Arrays and Structs¶

Arrays¶

In most real world programs, we are less interested in storing a single number at a time and more interested in storing a sequence of numbers. The easiest way to store more than one number is to just stick them next to each other in memory. A region of memory which holds a sequence of values of the same type is called an “array”. In memory, the array of 1 byte integers [108, 109, 97, 111] would look like:

In order to access the elements of the array, we would just add the offset to the base address of the array. This is where the 0-indexed convention for lists comes from, the first element is 0 elements away from the start.

The advantage of packing the elements next to each other in this way is that we can now refer to the entire sequence with just a pointer to the first element. This means that we can semantically move a lot of data just by moving a single integer.

Multi-Byte Values in Arrays¶

Arrays may contain multi-byte values. Just like arrays of single-byte values, the elements are laid out next to each other in memory.

In order to access element \(n\) of an array at address \(p\) with elements of size \(s\) we just read the value at the address: \(p + sn\).

Structs¶

Another common low-level data structure is called a “struct”, short for “structure”. Structures are a fixed length, ordered collection of potentially different types of values. A structure works similar to an array, where we just pack the values next to each other in memory. Structures are useful because, just like with arrays, they allow us to semantically move many related values with a single pointer.

Imagine we want to represent a structure with the following fields:

{
    int32 a;
    int8 b;
    int16 c;
}

The memory for a single instance of this struct may look like:

Just like we can compute the address of any given element in an array from the address of the first value and the index, we can compute the address of any member of the structure from just the first value. Instead of accounting for an index, we just need to know through some side-channel method what the expected offset is. The idea is that if we lay out the data at a particular offset from the first element when we write it, then code that requires just the c field can be hard coded to read \(p + 6\) and the value will be there.
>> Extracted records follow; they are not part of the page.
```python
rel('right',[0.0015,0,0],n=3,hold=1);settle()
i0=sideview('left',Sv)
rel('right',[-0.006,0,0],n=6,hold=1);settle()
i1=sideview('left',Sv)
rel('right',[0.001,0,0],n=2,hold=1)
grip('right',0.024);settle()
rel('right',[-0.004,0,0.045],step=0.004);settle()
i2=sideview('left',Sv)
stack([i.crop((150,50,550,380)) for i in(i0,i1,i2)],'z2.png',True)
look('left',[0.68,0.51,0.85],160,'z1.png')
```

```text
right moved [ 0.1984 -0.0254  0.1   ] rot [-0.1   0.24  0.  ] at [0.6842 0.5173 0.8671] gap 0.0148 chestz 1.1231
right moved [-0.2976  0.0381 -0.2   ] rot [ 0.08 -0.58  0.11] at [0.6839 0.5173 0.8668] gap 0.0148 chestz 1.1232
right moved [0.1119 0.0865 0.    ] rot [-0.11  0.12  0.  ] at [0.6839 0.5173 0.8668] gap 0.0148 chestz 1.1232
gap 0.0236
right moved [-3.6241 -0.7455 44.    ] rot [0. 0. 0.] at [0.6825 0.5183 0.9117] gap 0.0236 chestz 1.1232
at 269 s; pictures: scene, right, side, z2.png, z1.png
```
There is nothing that enforces that this is true, it is just a convention for arranging memory.

The reason that the 6th byte is unused is that we may want to keep all of our int16 (2 byte integer) values at an address that is a multiple of 2. Some hardware operations are faster when reading values that are “aligned” to a multiple of their size. We will discuss this more later.

Multi-Dimensional Arrays¶

Memory is intrinsically one dimensional because the machine natively addresses memory with a scalar integer. Therefore, in order to store a semantically multi-dimensional array we need to store some flattening of the data and design a mapping from coordinate to a single address. The general way to do this is to think of a multi-dimensional array as an “array of arrays”, or an array whose elements are themselves arrays. An array just stores its values one after the other in memory, so a multi-dimensional array can be stored by laying out a sequence of arrays of progressively smaller dimensionality.
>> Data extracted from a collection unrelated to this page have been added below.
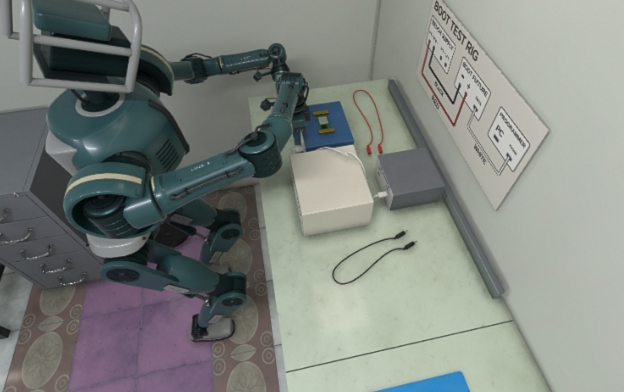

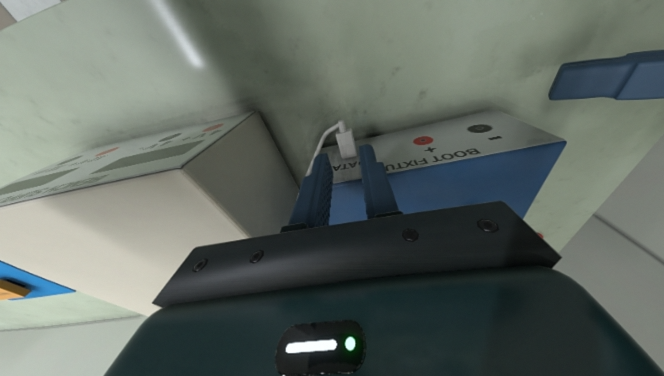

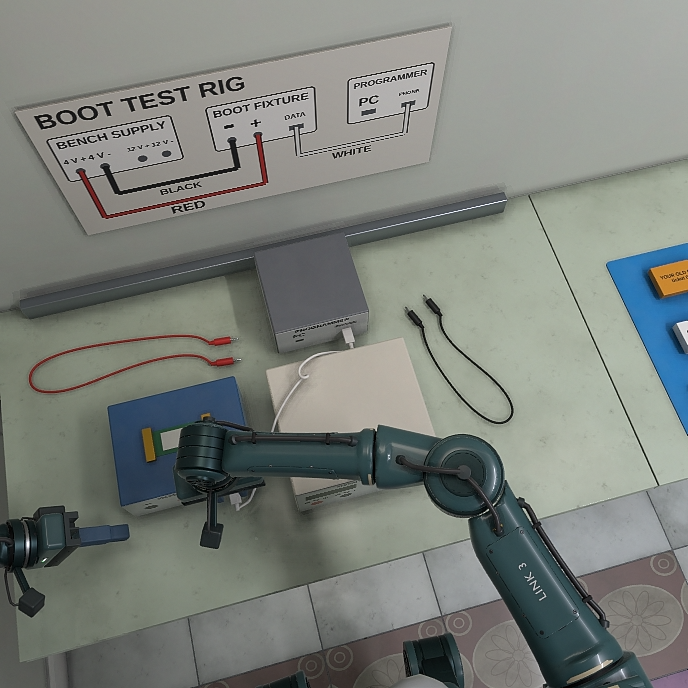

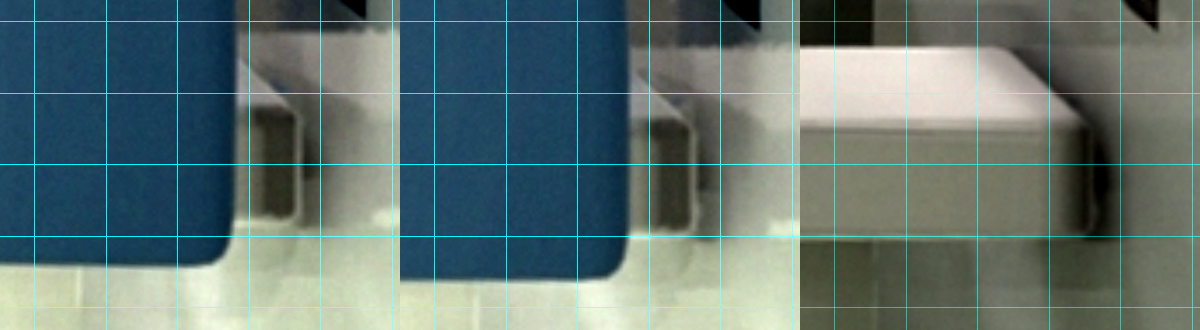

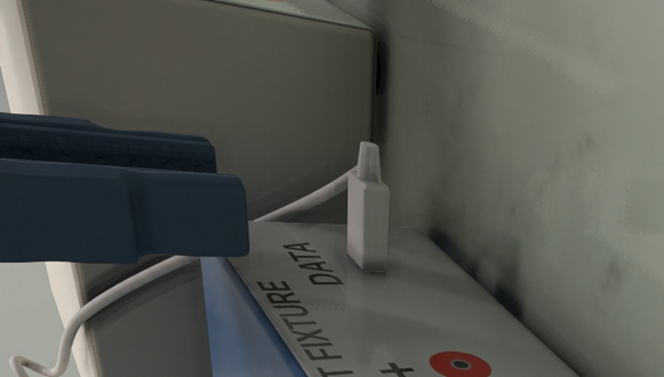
For example, let’s consider a 2d array of shape (6, 3), or 6 rows by 3 columns:

There are two ways we can define this as an “array of arrays”:

a length 6 array of length 3 arrays, a collection of rows
a length 3 array of length 6 arrays, a collection of columns

Row Order¶

Row order is where the array is arranged in memory as a collection of rows. This is also called “C order” because the C programming language often uses arrays arranged this way.

The formula to get element \((r, c)\) is:

\[getitem(r, c) = r * Num Columns + c\]

Column Order¶

Column order is where the array is arranged in memory as a collection of columns. This is also called “F order” or “Fortran” order because the Fortran programming language often used arrays arranged in this way.

The formula to get element \((r, c)\) is:

\[getitem(r, c) = c * Num Rows + r\]

Warning

Be careful not to confuse “C order” with column order, they are opposites!